Following months of discussion and negotiations, Baron Oil's board has decided that it will not serve any useful purpose in pursuing a legal action to wind up Union Oil & Gas in the British Virgin Islands.

Furthermore, by pursuing any legal action can damage the company’s farm-out discussions with third parties and can also impact its status of the contract licence for Block Z-34.

As there is only less time remaining for the contract, Baron Oil stated that it needed to come out with a new working relationship with Union Oil & Gas that can help in playing its role in both the ongoing operations and the farm-out discussions.

After Union Oil & Gas failed to meet is financial obligations following the approval of public deed this February, both the companies negotiated and agreed a termination agreement to the FIA that will be effective from 8 September. 

Baron Oil stated that Union Oil & Gas has not paid any funds when the contract operating agreement was terminated this April. With the termination agreement being reached,  Union Oil & Gas has no liability to pay the $2m that should have been paid on completion.

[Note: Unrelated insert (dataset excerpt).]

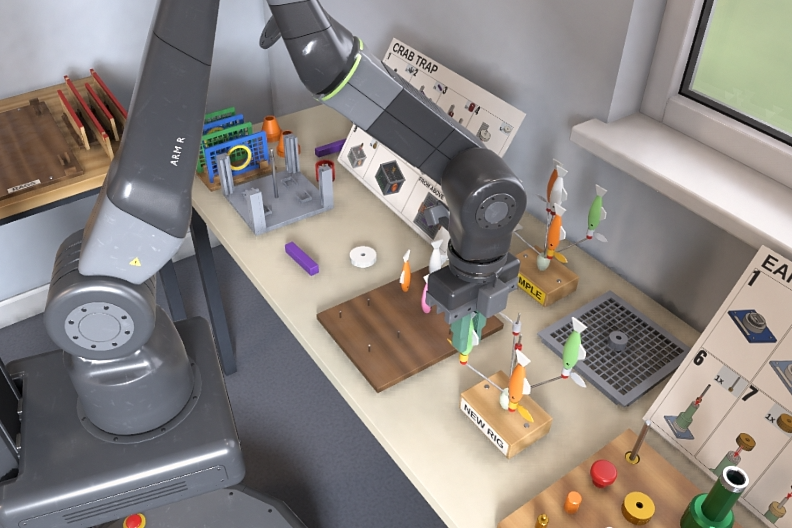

Taking local taxes and other costs into account, it would have been payable but, they were conditional on the receipt of the $2m.

Costs incurred under the FIA between April and August are still due from Union. However as of 8 September, all costs on Z-34 will be shared between Baron and Plectrum Petroleum Ltd Succursal del Peru (a wholly-owned subsidiary of UOGG) on a 50:50 basis.

Baron chairman Bill Colvin said: "UOGG's failure to abide by the terms of the FIA was extremely disappointing, placing Baron in a very difficult position, and the Termination Agreement is definitely not the best financial outcome for Baron."